No, Little Hawk, Mariah Carey hasn't expanded the boundaries of YOUR cultural perception. Her first appearance on the Arsenio Hall changed music for an entire generation...just not your generation. It was as important to 'urban youth culture' as the Beatles' appearance on 'The Ed Sullivan Show' was to 'suburban youth culture, circa 1964.

W/o the success of the Arsenio Hall show there would've been no 'In Living Color', 'Dave Chapelle Show', 'Kings of Comedy', etc. By putting her on, unannounced and w/o network approval he demonstrated power...black power. Which translated into 'green power' which is the only power that matters in showbiz. Arsenio understood that and has been largely overlooked in the grand scheme of things when there're discussions of peoples' influence on culture at large. He's a pretty private guy and understands the true recognition for his accomplishments may not come for alot of years.
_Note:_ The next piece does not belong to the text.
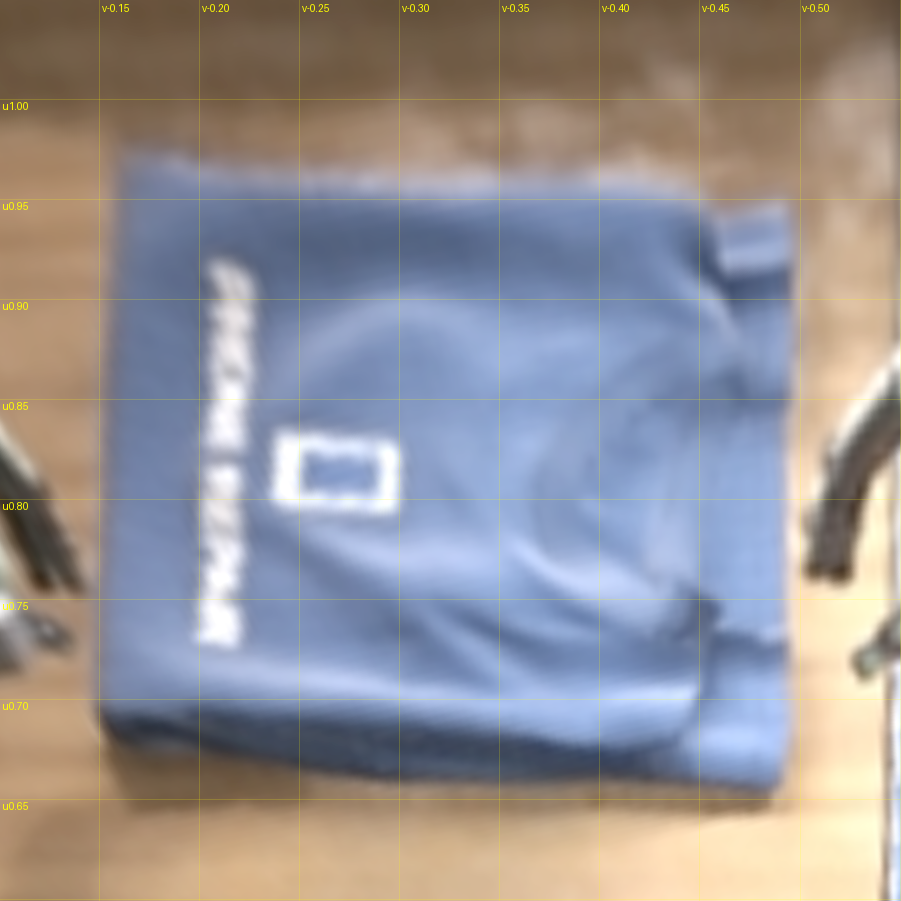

I worked w/him during his 'stand-up' days and while he was an 'average' comedian at best he revolutionized television in the late 80s and early 90s.

Mariah Carey may not win a pulitzer prize, but don't discount or poo-poo her writing/singing/subject master as trivial. What she does may or may not be to your taste, but there are millions upon millions of people who'd question Dylan's relevance whose I-Pods are filled w/Mariah Carey tunes.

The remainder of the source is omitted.